As forças da tradição consubstanciam-se de vários modos. Em primeiro lugar, existe uma noção de correspondência muito estreita entre a continuidade (entendida enquanto respeito quase subserviente pela tradição) e o auto-reconhecimento orgânico. É como se a instituição, ao mostrar-se receptiva à mudança, perdesse, gradualmente, a sua identidade enquanto instituição ao serviço de si própria (e só muito depois ao serviço do público que a frequenta).
Em segundo lugar, essa noção identitária provê procedimentos rígidos, fundados na prática, passados com minúcia de geração em geração (de funcionários, entenda-se…). Mas, se a passagem de testemunho parece ser escrupulosa, a sua aplicação já parece dissolver-se nas brumas provocadas pelo desmazelo do cansaço e da repetição infinda dos mesmos gestos ao longo de muitos anos.
Os funcionários do Arquivo possuem uma «mentalidade uniforme» que deriva de uma prática raramente posta em causa, fundada numa prática secular e numa cultura de submissão à hierarquia. A cultura institucional tende, por conseguinte, à revalidação (e não à revisão) dos seus próprios princípios basilares. Nesta perspectiva, mudar é admitir o erro por parte de quem faz (sem considerar alternativas como a simples necessidade de evoluir ou de uniformizar alguns procedimentos para abrir espaço ao diálogo entre instituições diferentes) e, por isso, a mudança é evitada a todo o custo.
Em terceiro lugar, o acesso aos documentos é assaz difícil por parte de quem não pertence à instituição e também por parte de quem, pertencendo à instituição, queira recuperar documentos anteriores a um determinado momento. Saramago utiliza uma metáfora muito interessante para descrever o vínculo intelectual que permite a recuperação dos documentos: o fio de Ariadne que está na gaveta (poder) do Conservador. É evidente que este fio sob poder do Conservador constitui um fraco substituto da pertinência e da rapidez de resposta que se pretende em qualquer instituição custodial.
Por fim, a proposta do Conservador para fazer face às forças da mudança fundamenta-se numa nova distribuição espacial dos arquivos dos mortos e dos vivos, doravante reunidos sob a égide de um único Arquivo (Histórico). O que existe de verdadeiramente revolucionário nesta proposta? Bom, talvez o reconhecimento, por parte do Conservador, de que o mero recurso às novas tecnologias não basta para solucionar o problema. De facto, o Conservador centra-se no aspecto primordial da organização dos documentos.
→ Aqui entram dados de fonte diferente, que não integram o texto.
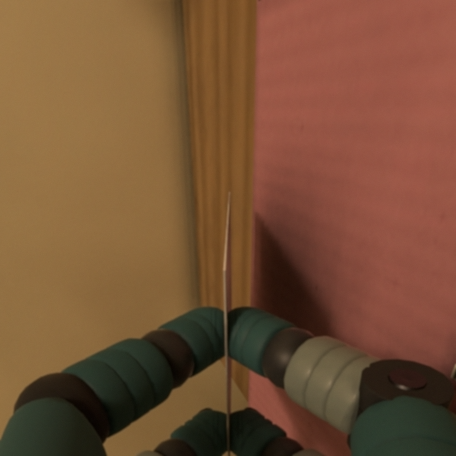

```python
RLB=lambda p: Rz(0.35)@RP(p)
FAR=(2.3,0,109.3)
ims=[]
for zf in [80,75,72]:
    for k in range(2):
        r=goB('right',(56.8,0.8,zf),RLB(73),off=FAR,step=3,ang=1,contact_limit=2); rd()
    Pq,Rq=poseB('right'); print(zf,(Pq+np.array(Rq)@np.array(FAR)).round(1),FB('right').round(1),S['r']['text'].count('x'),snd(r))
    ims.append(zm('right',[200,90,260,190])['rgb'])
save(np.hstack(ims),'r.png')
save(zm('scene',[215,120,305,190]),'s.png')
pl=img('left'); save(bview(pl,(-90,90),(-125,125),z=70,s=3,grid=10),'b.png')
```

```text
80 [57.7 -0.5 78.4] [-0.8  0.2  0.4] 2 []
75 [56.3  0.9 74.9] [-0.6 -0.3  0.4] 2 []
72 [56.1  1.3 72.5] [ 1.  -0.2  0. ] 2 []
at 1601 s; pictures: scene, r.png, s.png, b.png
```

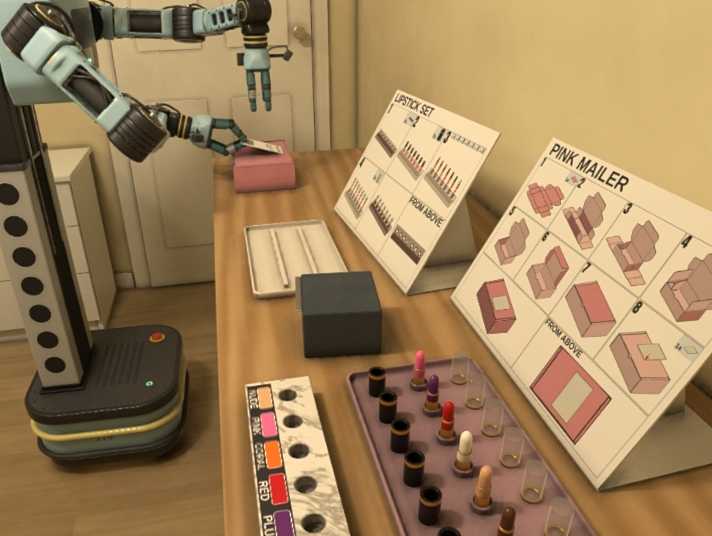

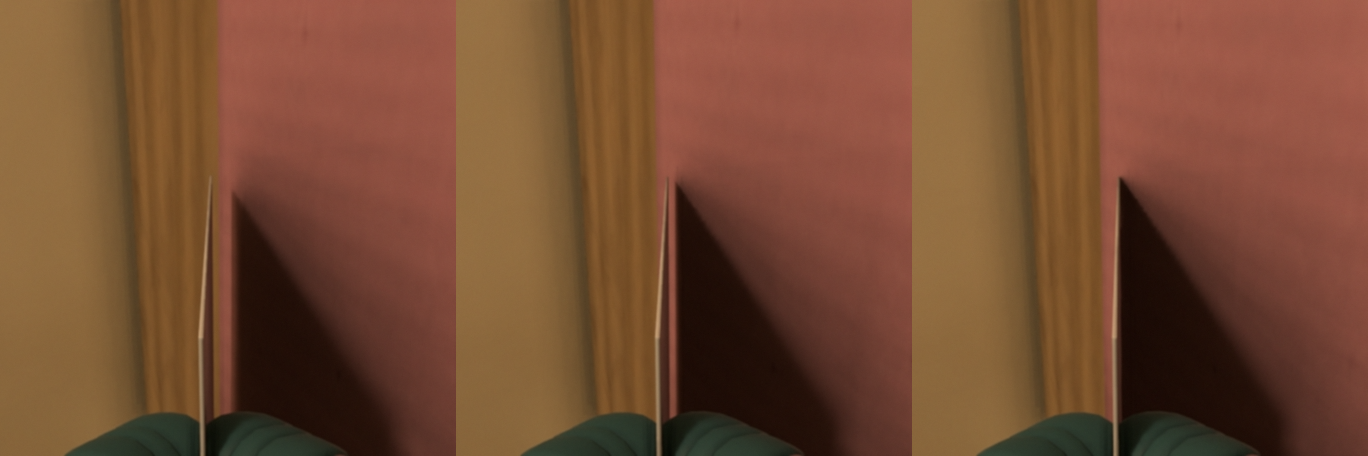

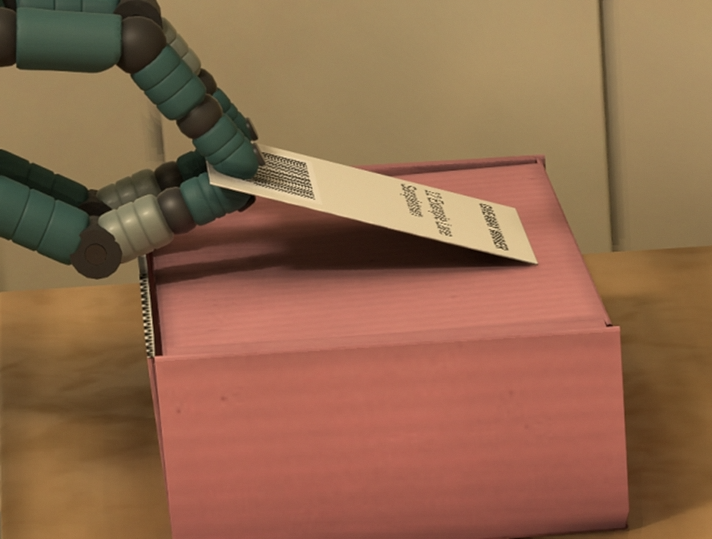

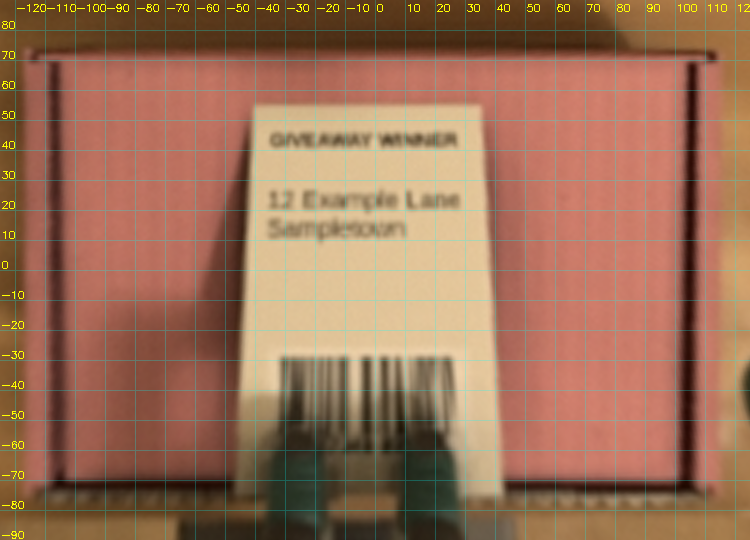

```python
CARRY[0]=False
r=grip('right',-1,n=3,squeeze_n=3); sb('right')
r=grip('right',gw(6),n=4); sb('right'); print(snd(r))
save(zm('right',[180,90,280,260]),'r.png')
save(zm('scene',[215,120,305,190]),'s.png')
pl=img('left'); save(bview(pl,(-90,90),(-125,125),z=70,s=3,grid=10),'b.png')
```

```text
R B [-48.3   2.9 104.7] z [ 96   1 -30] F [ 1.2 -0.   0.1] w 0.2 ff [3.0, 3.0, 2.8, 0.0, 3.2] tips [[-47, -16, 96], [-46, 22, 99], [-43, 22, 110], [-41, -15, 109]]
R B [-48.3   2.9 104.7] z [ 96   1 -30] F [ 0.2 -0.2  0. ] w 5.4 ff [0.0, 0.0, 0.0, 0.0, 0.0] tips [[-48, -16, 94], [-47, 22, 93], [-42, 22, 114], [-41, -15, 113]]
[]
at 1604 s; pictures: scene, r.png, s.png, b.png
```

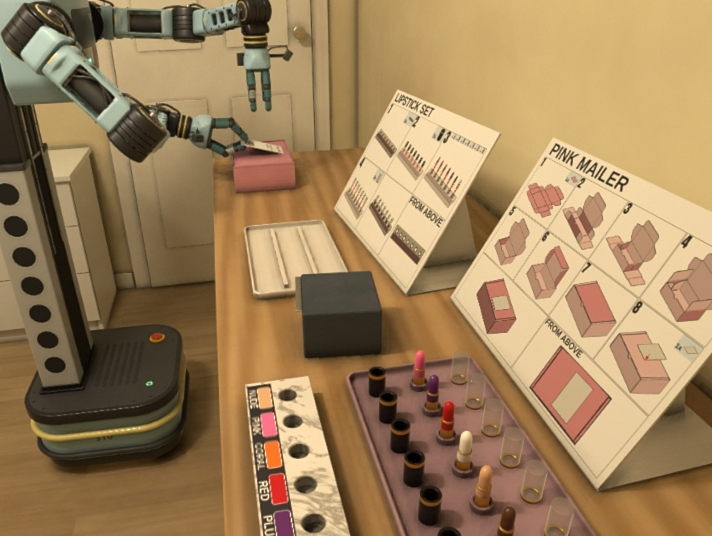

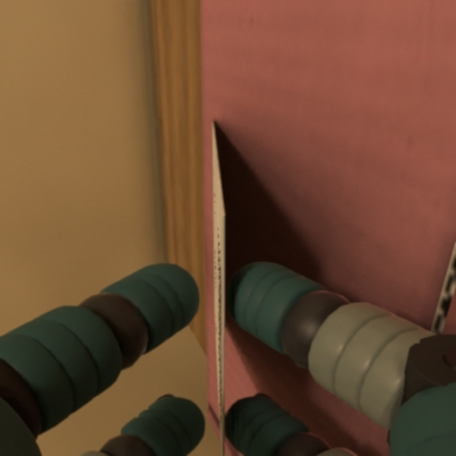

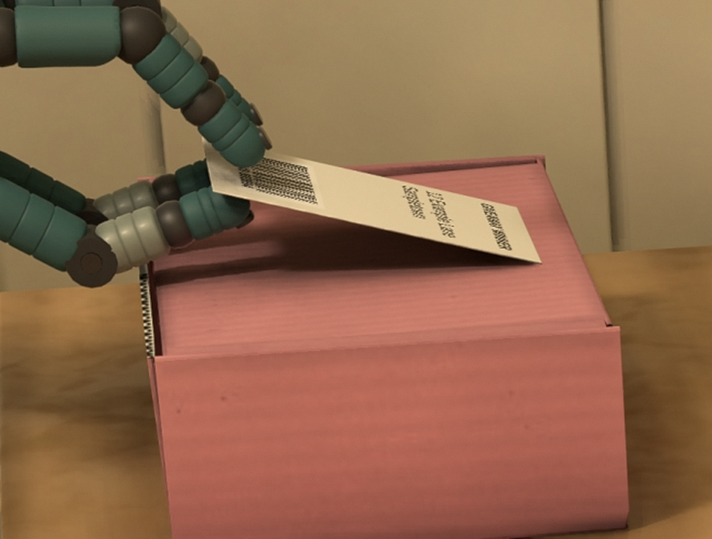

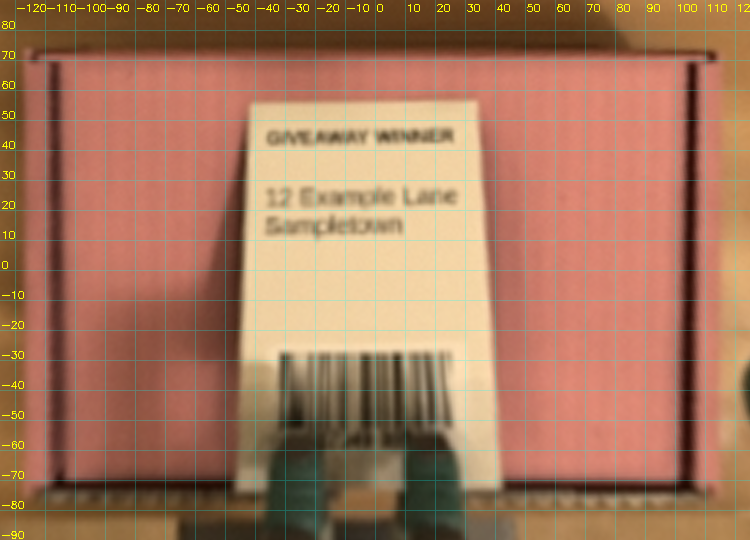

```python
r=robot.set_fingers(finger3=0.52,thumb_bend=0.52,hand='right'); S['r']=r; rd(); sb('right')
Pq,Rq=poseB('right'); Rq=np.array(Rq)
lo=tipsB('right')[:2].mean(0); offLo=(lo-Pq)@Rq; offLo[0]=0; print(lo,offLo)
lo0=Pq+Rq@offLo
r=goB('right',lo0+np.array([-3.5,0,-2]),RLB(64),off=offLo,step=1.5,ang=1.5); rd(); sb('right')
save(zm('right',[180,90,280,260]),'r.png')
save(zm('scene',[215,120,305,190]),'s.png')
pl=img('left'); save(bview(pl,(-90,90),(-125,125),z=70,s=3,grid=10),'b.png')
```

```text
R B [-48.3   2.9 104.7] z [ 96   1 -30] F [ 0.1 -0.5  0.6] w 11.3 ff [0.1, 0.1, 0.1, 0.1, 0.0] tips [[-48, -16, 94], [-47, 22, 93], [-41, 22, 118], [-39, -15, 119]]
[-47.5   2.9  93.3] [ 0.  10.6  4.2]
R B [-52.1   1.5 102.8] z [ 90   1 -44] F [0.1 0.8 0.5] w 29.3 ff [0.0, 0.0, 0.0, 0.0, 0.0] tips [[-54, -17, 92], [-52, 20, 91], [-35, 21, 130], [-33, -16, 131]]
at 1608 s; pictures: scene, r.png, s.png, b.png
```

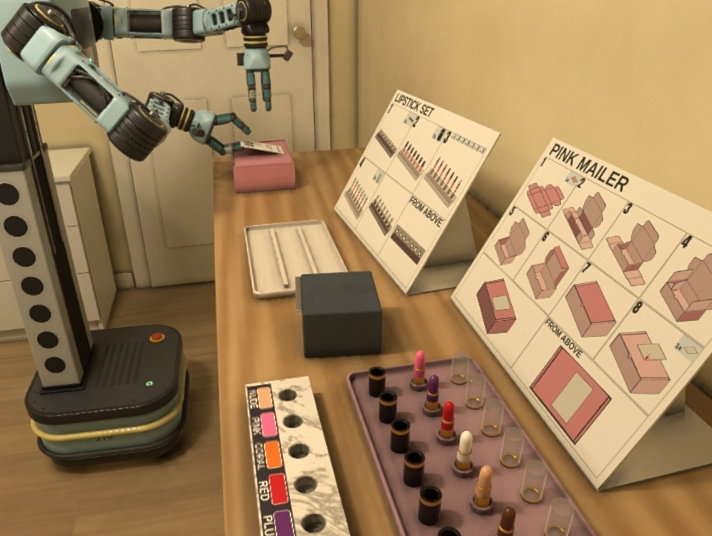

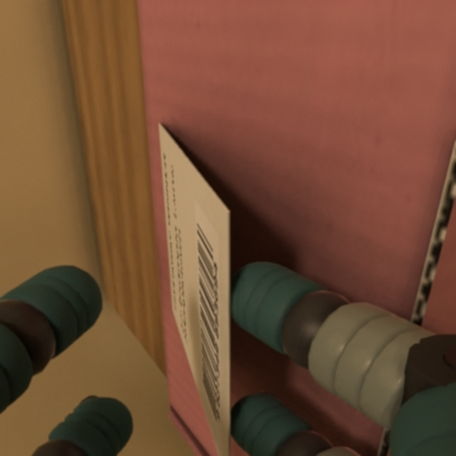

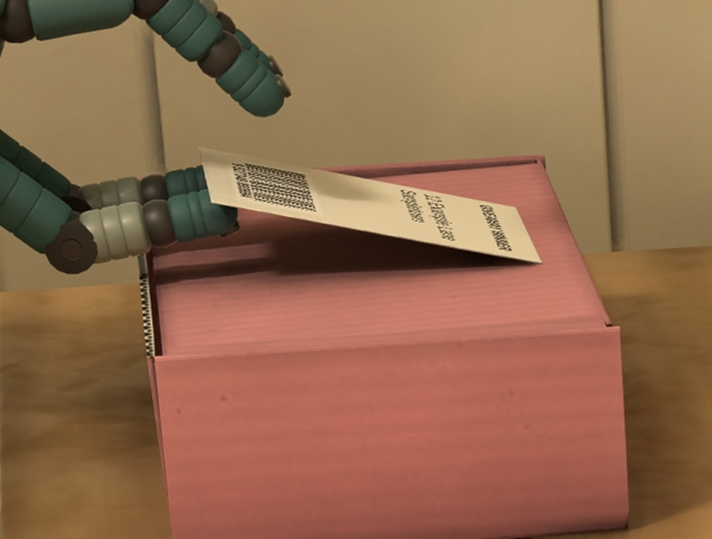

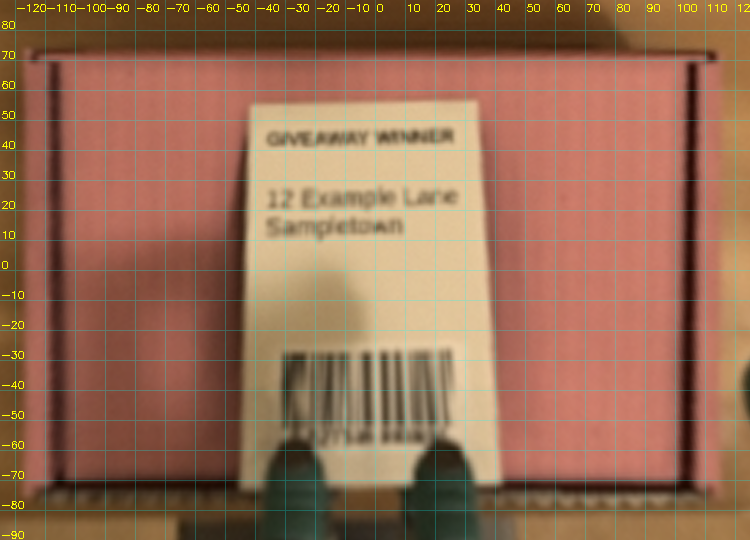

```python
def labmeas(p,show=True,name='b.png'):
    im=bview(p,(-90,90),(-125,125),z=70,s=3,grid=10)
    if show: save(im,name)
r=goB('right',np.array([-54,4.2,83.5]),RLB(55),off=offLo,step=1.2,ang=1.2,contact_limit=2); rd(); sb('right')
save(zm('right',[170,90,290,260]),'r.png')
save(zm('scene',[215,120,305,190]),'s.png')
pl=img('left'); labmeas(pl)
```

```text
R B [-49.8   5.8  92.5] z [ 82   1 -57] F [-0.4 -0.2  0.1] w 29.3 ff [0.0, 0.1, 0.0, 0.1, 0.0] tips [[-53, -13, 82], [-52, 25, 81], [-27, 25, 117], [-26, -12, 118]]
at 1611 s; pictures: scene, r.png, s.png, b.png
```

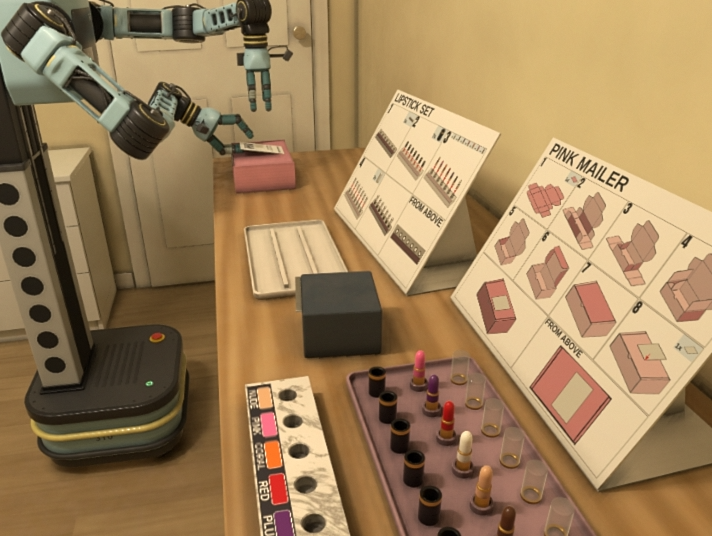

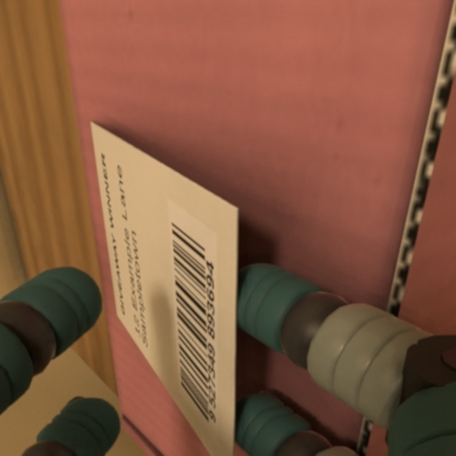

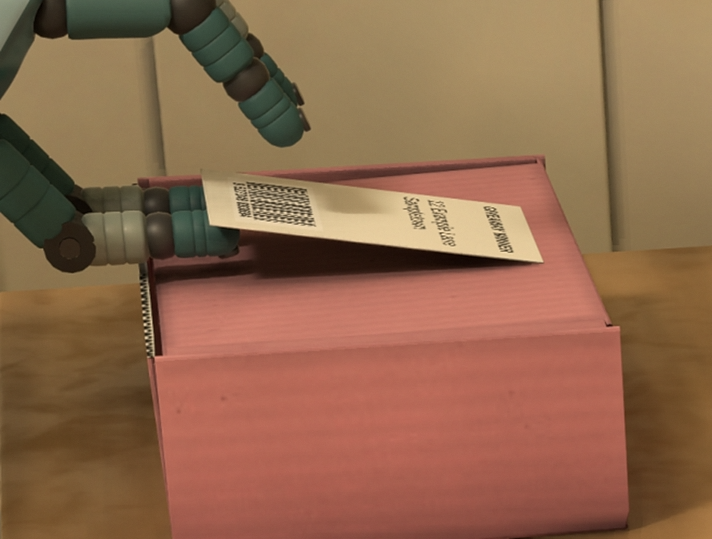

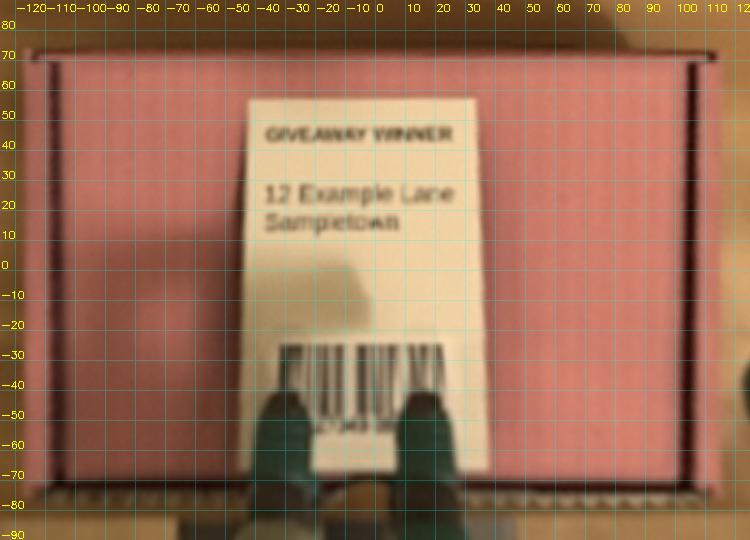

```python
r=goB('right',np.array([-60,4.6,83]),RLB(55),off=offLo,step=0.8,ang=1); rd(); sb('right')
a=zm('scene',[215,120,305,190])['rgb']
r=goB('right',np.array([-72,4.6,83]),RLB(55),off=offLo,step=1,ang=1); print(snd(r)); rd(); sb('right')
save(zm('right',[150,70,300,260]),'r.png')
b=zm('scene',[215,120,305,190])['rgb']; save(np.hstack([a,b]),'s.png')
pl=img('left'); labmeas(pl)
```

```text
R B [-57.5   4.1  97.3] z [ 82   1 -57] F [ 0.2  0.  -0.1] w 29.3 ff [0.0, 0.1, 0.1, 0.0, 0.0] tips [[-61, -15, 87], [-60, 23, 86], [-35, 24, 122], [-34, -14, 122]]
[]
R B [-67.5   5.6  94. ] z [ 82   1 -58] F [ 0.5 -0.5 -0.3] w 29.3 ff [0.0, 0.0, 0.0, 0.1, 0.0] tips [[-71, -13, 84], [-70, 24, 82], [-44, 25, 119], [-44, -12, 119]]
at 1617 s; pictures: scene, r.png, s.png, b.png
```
Mas nem tudo pode mudar. As forças da tradição manifestam-se também na pessoa (ou corpo) do Conservador. Como? Apesar de existir uma alteração substancial ao nível da distribuição espacial dos arquivos mortos e vivos, sucede que o Conservador reforça, através do seu discurso, uma concepção de hierarquia vertical rígida e ainda fechada à discussão. Esse facto verifica-se pela repetição da expressão «baixar uma ordem de serviço» e pela sanção do subchefe que havia questionado a ordem “natural” das coisas ao chamar a atenção do Conservador para uma realidade que não era possível ignorar durante mais tempo. Afinal, o Conservador tem um estatuto a manter e um papel a desempenhar na instituição e, em época de mudança, torna-se necessário reforçar a autoridade num processo de liderança que já de si é autocrático para obstar às inevitáveis resistências que se farão sentir em todos os momentos do processo.